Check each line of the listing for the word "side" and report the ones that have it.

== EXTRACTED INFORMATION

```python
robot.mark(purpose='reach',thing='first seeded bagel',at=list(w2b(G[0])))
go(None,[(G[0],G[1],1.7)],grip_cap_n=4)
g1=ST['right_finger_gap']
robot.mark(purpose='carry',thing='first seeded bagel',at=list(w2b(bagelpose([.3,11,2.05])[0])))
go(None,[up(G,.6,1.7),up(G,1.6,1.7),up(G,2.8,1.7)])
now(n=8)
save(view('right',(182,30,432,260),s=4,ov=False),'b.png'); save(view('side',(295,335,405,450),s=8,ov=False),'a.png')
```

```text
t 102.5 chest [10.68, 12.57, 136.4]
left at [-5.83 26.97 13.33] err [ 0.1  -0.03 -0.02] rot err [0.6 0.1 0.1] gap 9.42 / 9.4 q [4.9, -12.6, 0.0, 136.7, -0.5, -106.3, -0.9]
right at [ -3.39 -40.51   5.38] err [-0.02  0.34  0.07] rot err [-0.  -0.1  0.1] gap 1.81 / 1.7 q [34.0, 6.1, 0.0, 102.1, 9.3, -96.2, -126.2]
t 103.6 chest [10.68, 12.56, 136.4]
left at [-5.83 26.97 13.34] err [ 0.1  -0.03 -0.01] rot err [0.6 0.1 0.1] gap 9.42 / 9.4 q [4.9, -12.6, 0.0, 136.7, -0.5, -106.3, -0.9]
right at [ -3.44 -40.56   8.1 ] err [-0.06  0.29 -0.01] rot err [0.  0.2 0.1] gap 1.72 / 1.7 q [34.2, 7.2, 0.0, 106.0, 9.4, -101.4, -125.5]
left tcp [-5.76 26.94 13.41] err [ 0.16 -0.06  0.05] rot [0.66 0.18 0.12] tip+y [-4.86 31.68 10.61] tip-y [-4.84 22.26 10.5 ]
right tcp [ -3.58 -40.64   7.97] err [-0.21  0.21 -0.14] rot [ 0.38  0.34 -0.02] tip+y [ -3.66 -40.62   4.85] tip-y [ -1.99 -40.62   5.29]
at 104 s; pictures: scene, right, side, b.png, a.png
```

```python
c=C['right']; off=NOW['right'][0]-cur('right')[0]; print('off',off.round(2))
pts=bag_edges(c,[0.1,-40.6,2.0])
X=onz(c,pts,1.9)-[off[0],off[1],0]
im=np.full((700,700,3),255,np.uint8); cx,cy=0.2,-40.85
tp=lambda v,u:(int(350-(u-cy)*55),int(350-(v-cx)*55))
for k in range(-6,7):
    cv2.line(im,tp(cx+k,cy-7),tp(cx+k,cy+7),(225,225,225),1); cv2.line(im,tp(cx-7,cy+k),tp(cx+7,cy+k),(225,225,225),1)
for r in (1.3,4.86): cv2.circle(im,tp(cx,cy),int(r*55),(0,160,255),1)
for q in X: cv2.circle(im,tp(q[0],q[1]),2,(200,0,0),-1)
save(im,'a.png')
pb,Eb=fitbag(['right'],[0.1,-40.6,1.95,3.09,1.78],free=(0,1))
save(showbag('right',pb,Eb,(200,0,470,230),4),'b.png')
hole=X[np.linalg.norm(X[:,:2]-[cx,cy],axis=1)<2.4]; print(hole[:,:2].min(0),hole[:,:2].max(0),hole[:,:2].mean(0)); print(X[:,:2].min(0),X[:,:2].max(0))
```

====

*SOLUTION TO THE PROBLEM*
save(view('right',(182,30,432,260),s=4,ov=False),'b.png'); save(view('side',(295,335,405,450),s=8,ov=False),'a.png')
at 104 s; pictures: scene, right, side, b.png, a.png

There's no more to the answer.